Meteorological history
- Formed: September 7, 2020
- Dissipated: September 8, 2020

Windstorm
- Highest gusts: over 100 mph (160 km/h)
- Lowest temp: 20 °F (−7 °C)

Overall effects
- Fatalities: 1
- Areas affected: Utah
- Power outages: 200,000+ households

= 2020 Utah windstorm =

2020 natural disaster in the U.S. state of Utah

The 2020 Utah windstorm was a hurricane-force windstorm that struck the U.S. state of Utah in the early morning of September 8, 2020. It is estimated that the windstorm had reached a 12 rating on the beaufort scale.

== Impact ==
A wind gust at the University of Utah was recorded at 112 mph. Nearly 200,000 homes and businesses lost electrical power. Thousands of trees were toppled, causing much damage and closing dozens of parks.
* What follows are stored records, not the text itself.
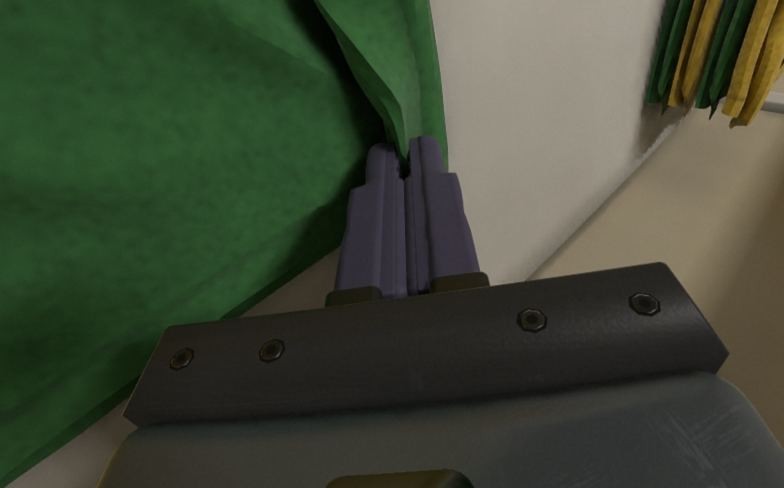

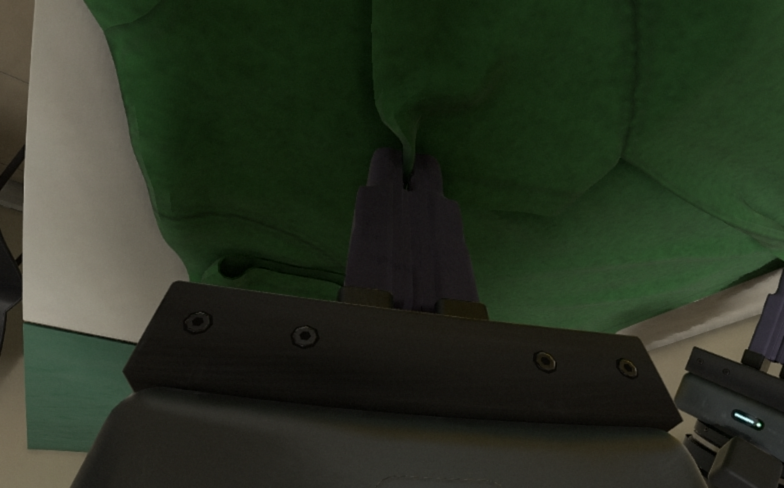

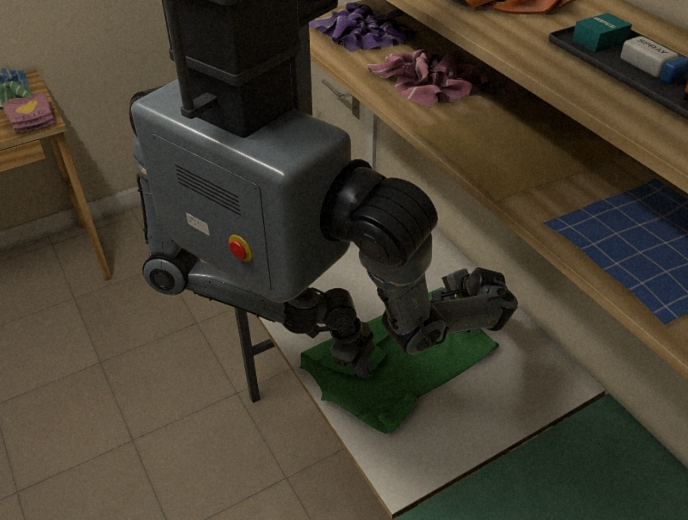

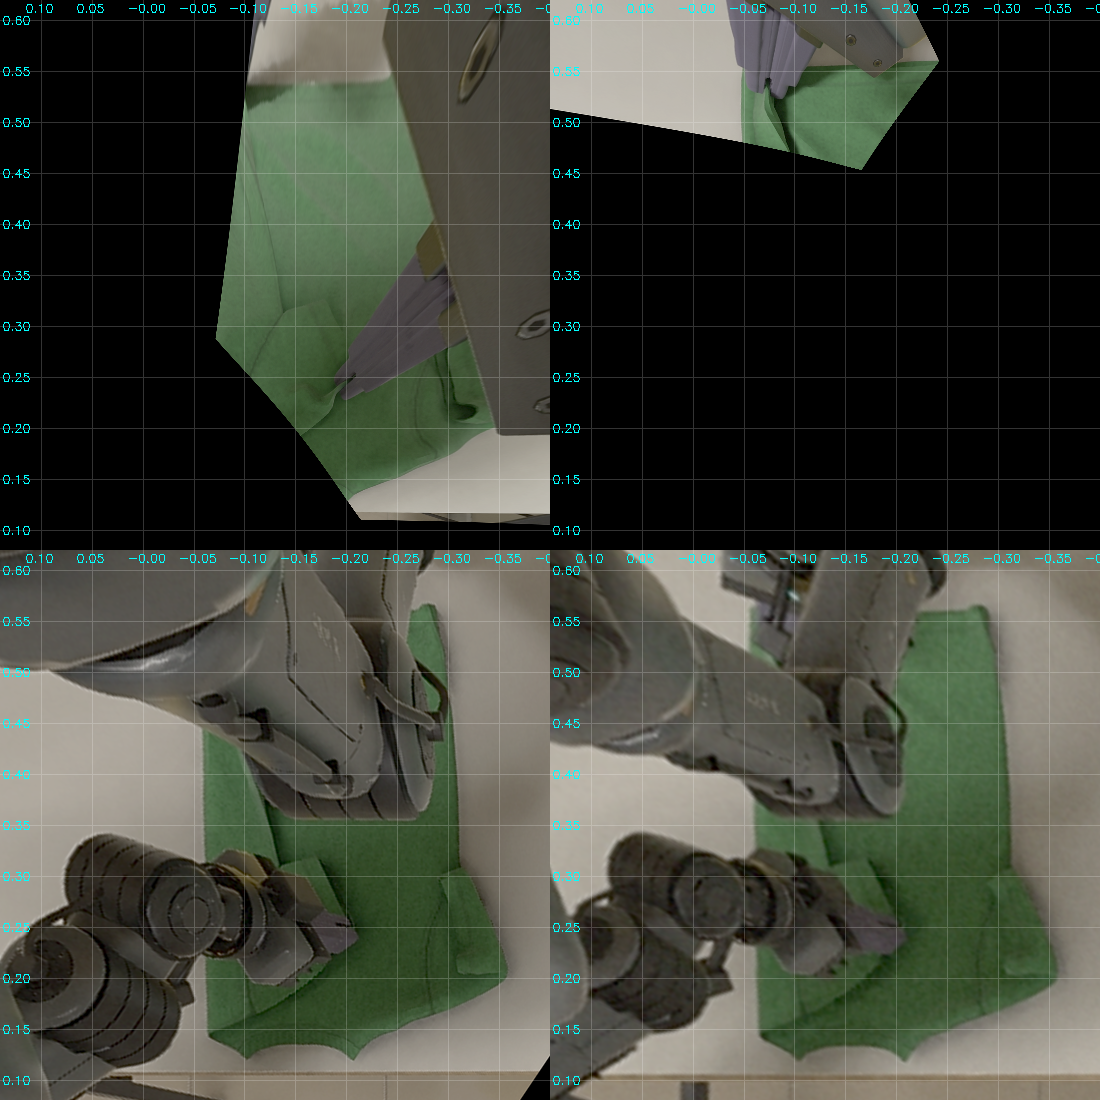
More than 100,000 residents were still without power by September 9. By September 11, just under 35,000 households were still without power. Almost one week after the windstorm, about 4,700 residents were still without power. Many roads and parks were closed for several days to clean up the debris. School classes were also cancelled that day.

=== Casualties ===
At around 8:21 AM, 61-year-old truck driver, Donald Hardy was supposed to deliver a shipment from Tennessee to South Salt Lake, Utah when the wind knocked him to the ground, causing him to hit his head hard on the pavement. He was killed instantly.

== Response ==
Governor Gary Herbert called the Utah National Guard and declared a state of emergency. The previous time the Utah National Guard was called was for the 2011 Davis County windstorm.

== Causes ==
An Arctic system moved into Utah from the northeast. Then a cold front swept through from the east Monday night (September 7) into Tuesday morning. It was later followed by the low-pressure system that pushed out the vacating high-pressure system that had previously set up across the state. Temperatures were brought from the 90s down to the 40s Fahrenheit, while snow flurries were also reported in the Salt Lake City metropolitan area. It was part of the same weather system that caused the 2020 Western United States wildfire season.